SHAME (Steve McQueen, 2011)




Here we have what must be the most disappointing film of 2011; Steve McQueen's sophomore effort, Shame.  McQueen made one of the most powerful debuts in recent history, 2008's Hunger.  Both films star Michael Fassbender (we should probably just be calling him The Ubiquitous One) and both employ a languid style, though for different reasons.  Here it's employed as a mirror of Brandon's (Fassbender) listless existence.  Listless that is, except for in regards to his sex life.  In that, he's anything but.  In that, he's a junkie.  Sex addict would be the term.

McQueen sets this up early by showing us a typical Brandon day.  This can be summed up as: wake up, shower and masturbate, ignore phone message from pleading sister, take train to job, take train home, and have sex with someone you either picked up or payed for.  He does this all with a stoic ease that either marks his complete indifference or a deep seeded sadness.  I present this 'either or' scenario because it is one of many.  In fact, the entire film is basically one big 'either or.'  Well, it wants to be.  McQueen and co-writer Abi Morgan attempts at ambiguity aren't nearly as clever or ambiguous as they intend to be (or think they are).  The majority of this forced ambiguity lies in the relationship between Brandon and the pleading sister, Sissy (Carey Mulligan).  After she gets tired of Brandon ignoring her phone calls, she shows up at his door.  For whatever reason, she needs a place to stay.  Brandon reluctantly agrees and so begins the constant intimation that, perhaps, Brandon and Sissy have had an incestuous past.  Every scene they have together is marked by this undertone.  It's unfortunate really; had the film came out and said, one way or another, what their past was, it would have been much more effective.  By forcing this ambiguity on the viewer, the filmmakers have cheapened the film and diverted attention away from the seriousness of Brandon's dilemma.  Instead of focusing on Fassbender's fine and nuanced performance, we're constantly being made to wonder whether he fucked his sister.  But again, if we're paying attention, there isn't much to wonder about.  The film gives us one line, spoken by Sissy, that tells us all we need to know.  Late in the film she and Brandon are having an argument and as things calm down she turns to him and says, "We're not bad people Brandon.  We just come from a bad place."  So there you have it; fucked up childhood, most probably involving incest in some form.  Now we know (but, you know, not really because the film is SO mysterious).  What's next?

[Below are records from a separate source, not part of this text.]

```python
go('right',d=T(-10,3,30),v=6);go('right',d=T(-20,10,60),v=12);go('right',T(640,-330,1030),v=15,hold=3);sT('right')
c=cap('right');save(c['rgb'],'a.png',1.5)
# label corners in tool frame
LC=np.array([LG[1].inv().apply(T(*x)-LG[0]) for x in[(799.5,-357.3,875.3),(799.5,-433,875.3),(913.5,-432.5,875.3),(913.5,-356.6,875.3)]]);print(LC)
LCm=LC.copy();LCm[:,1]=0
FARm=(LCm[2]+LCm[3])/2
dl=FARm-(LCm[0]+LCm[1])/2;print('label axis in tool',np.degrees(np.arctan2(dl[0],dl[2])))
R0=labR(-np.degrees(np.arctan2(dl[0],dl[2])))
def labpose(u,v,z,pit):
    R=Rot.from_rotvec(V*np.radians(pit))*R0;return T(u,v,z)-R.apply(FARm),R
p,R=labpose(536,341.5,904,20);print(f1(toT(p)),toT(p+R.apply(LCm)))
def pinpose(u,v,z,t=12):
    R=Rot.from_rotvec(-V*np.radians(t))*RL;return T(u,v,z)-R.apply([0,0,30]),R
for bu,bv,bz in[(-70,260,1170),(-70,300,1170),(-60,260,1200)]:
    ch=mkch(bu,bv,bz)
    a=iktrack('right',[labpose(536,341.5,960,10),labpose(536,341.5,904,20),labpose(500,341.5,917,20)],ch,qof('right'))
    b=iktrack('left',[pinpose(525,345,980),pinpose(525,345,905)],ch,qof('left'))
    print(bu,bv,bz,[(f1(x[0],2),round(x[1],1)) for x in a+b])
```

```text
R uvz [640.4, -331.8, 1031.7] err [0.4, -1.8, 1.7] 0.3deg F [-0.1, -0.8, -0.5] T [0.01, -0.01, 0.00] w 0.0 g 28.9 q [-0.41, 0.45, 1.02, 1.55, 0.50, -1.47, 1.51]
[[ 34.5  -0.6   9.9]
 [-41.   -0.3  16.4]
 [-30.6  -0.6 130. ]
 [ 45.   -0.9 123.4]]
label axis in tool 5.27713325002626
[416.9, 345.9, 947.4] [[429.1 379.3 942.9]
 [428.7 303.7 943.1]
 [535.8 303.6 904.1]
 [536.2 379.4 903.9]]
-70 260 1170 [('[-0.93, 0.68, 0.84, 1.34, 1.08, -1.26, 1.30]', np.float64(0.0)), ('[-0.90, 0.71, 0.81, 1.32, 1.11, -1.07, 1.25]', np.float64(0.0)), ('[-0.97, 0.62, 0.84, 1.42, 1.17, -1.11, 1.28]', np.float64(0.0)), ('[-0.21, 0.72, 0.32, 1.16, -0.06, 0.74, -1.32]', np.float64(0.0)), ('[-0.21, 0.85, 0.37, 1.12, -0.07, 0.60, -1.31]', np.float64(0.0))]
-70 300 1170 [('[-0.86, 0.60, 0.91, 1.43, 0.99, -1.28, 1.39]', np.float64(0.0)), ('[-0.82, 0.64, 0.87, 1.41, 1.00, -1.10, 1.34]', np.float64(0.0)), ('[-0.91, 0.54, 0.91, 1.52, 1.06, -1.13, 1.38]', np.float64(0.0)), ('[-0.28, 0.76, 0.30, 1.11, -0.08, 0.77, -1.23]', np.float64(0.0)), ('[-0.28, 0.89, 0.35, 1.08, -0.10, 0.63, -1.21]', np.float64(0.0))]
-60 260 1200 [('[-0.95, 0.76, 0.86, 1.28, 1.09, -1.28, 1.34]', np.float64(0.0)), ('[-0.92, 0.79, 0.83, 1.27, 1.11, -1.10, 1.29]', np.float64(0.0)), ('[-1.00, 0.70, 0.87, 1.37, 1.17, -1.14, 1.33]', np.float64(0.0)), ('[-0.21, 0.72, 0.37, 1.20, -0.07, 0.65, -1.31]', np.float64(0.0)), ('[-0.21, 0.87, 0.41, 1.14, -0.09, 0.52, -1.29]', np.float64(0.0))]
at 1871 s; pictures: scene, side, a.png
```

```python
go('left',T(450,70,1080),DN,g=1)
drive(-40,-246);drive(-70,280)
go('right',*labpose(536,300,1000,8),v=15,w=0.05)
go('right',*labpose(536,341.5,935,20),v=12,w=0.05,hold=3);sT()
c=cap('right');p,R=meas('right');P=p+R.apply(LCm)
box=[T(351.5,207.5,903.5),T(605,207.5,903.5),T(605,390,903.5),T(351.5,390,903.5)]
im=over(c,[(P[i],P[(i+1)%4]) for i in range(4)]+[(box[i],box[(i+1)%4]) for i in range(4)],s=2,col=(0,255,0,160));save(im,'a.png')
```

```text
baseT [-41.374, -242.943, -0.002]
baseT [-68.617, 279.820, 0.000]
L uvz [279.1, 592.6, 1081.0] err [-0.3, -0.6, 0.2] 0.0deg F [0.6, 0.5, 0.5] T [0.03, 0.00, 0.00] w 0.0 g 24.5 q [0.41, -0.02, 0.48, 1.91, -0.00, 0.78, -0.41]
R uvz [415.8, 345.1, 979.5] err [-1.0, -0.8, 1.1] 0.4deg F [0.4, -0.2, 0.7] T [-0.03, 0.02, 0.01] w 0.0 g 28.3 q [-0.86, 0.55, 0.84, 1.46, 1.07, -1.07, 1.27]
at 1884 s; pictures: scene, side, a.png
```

Not much.  Like the sex addiction, the incest isn't really explore in any kind of serious way.  It's just there to tantalize and make us wonder.  Really, it's not even there at all.  So we get more lovely shots of Brandon's slow spiral into self-loathing, and with the incest not really being addressed that leaves the cause of his shame simply his promiscuity.  It's a puritanical load of crap if you ask me.  Brandon's not a bad person.  He doesn't rape women, he doesn't drug them, as far as I could tell, he doesn't even lie to them.  Does he use them?  Yeah, but they always know what's going on.  He's damaged (assuming we disregard the incest angle), not because of what he does, but because of the way society looks upon what he does.  Put bluntly, Brandon doesn't have anything to be ashamed of.  We might though, if we think that we're somehow better than he is.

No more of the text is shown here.